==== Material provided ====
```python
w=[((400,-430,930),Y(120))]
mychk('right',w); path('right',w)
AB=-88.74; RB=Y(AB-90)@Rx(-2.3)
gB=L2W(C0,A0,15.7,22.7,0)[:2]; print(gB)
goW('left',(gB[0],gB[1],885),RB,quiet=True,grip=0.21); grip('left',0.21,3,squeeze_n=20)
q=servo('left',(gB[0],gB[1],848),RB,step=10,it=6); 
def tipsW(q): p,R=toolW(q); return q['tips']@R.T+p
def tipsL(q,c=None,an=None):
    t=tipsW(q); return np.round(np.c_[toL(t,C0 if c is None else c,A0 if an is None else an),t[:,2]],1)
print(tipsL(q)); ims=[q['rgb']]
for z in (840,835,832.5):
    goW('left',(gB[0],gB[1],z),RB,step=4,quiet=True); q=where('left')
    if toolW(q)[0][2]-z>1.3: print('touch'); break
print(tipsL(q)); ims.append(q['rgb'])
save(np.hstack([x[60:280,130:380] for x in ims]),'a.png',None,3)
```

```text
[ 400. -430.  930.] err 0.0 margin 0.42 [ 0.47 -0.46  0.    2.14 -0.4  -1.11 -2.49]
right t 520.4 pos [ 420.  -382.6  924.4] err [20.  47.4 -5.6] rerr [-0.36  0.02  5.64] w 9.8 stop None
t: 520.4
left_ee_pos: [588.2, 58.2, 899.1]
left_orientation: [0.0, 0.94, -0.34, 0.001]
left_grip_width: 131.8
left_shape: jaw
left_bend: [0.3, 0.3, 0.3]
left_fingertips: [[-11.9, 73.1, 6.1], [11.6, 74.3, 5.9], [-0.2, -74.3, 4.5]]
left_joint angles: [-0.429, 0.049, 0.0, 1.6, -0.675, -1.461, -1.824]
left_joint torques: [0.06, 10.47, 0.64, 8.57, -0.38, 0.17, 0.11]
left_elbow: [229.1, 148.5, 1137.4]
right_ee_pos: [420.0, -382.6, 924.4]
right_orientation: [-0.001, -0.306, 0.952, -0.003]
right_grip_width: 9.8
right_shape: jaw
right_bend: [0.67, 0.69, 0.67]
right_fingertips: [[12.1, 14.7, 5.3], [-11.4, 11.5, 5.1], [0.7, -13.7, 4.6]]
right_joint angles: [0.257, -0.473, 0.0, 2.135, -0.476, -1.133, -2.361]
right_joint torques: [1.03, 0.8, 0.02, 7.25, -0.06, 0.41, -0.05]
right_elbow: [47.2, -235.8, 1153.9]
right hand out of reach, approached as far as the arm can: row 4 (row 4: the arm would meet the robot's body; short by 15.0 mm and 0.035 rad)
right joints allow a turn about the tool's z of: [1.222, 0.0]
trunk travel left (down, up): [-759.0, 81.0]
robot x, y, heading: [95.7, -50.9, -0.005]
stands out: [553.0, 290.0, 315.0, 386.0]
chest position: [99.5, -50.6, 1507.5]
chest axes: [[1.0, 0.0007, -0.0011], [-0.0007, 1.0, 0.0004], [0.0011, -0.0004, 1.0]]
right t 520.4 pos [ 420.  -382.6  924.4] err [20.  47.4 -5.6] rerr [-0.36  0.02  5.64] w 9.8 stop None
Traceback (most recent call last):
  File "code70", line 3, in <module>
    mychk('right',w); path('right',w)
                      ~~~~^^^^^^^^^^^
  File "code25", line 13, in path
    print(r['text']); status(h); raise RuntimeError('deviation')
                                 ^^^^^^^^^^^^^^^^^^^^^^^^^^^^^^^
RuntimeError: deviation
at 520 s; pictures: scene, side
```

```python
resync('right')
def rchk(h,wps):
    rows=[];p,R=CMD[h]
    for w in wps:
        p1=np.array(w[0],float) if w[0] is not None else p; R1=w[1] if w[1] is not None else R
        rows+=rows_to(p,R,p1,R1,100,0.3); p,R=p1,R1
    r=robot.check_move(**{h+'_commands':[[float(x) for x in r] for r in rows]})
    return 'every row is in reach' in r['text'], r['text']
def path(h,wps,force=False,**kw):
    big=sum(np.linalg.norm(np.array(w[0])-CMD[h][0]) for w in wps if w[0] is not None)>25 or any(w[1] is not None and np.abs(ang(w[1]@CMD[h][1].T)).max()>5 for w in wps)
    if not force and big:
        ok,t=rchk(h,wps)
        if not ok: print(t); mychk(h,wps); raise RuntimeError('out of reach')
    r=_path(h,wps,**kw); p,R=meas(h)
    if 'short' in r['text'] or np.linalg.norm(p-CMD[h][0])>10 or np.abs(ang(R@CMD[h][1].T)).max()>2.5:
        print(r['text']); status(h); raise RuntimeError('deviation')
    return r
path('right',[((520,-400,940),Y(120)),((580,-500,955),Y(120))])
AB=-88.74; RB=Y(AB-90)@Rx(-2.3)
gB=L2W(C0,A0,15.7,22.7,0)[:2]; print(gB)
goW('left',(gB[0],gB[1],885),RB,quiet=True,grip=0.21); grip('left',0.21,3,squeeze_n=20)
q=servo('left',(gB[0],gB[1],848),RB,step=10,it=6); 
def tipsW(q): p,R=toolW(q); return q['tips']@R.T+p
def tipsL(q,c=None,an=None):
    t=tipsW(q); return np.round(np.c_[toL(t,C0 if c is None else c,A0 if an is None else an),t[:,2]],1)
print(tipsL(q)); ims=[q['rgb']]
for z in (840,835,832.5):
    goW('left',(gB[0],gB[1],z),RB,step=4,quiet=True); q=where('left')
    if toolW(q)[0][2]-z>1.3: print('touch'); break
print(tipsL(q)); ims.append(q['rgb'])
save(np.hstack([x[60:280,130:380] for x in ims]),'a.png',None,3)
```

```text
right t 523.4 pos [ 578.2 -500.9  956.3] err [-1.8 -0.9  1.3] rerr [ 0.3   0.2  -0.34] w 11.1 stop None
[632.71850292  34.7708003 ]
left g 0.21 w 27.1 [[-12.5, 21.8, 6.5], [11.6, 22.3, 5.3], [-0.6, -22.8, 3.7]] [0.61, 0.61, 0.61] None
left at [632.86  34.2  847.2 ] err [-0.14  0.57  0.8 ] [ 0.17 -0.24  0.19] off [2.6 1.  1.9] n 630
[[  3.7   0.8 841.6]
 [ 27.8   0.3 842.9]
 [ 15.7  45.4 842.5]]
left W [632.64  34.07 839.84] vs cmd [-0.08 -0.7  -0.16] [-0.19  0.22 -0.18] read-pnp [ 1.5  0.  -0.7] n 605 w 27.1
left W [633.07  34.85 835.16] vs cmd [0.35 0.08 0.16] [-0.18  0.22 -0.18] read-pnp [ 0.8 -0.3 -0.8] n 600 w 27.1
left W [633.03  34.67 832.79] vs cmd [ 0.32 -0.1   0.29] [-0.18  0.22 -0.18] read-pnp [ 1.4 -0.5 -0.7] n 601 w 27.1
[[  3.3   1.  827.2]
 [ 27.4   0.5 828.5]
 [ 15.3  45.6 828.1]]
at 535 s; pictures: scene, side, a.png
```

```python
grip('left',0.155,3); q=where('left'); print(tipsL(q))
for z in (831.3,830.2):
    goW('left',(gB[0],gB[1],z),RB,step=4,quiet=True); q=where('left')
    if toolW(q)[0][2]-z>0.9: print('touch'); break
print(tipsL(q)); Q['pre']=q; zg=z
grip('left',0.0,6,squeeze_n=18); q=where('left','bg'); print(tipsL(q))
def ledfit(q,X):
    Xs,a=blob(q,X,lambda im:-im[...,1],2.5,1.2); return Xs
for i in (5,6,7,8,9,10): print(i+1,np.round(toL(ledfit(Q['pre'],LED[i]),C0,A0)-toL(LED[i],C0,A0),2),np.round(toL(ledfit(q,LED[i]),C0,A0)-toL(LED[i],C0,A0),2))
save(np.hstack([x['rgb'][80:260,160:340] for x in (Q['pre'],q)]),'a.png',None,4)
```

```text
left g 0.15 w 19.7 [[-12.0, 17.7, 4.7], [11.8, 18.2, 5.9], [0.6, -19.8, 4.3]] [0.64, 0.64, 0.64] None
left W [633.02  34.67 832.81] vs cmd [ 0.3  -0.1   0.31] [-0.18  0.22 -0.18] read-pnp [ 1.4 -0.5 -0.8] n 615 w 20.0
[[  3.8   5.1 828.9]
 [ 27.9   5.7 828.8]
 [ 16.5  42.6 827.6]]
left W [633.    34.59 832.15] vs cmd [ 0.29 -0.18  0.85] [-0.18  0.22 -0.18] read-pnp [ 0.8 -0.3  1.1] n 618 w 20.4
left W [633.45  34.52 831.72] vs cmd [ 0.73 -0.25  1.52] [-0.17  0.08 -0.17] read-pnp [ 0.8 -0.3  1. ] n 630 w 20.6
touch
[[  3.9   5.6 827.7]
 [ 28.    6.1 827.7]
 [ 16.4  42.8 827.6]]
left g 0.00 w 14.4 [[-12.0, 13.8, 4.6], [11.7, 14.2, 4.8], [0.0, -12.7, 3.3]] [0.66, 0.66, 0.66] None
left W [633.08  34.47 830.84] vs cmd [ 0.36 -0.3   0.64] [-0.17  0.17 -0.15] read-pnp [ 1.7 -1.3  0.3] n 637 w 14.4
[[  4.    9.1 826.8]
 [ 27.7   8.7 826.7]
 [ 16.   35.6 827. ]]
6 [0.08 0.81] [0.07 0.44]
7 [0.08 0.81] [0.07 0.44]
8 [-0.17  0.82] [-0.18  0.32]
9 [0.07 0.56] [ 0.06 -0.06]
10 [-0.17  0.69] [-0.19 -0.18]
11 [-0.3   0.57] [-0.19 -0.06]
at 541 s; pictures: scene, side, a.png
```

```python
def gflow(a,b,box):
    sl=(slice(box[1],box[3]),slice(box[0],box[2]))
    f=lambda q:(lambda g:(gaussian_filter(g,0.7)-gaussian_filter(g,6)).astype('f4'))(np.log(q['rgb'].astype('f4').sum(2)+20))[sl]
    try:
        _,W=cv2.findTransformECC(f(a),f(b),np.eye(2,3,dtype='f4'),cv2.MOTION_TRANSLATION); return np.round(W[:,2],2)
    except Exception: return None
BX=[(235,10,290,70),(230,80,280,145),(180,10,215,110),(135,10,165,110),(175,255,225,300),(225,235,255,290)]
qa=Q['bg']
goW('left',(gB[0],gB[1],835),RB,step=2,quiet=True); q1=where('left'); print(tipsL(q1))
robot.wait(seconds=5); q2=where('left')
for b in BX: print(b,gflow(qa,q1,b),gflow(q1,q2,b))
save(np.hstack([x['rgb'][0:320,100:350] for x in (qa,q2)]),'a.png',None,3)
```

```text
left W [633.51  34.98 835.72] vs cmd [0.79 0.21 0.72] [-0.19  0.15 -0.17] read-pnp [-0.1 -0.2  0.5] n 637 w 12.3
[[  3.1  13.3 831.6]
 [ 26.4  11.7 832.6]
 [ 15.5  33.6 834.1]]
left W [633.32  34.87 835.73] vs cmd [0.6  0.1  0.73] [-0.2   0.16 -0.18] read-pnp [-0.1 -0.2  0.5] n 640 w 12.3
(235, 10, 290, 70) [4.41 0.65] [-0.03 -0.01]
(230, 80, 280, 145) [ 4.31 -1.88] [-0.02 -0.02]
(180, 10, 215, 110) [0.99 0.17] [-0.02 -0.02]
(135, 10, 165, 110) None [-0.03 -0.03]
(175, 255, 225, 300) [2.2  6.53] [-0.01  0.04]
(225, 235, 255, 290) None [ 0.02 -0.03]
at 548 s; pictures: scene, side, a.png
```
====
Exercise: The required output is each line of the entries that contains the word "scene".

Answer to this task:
at 520 s; pictures: scene, side
at 535 s; pictures: scene, side, a.png
at 541 s; pictures: scene, side, a.png
at 548 s; pictures: scene, side, a.png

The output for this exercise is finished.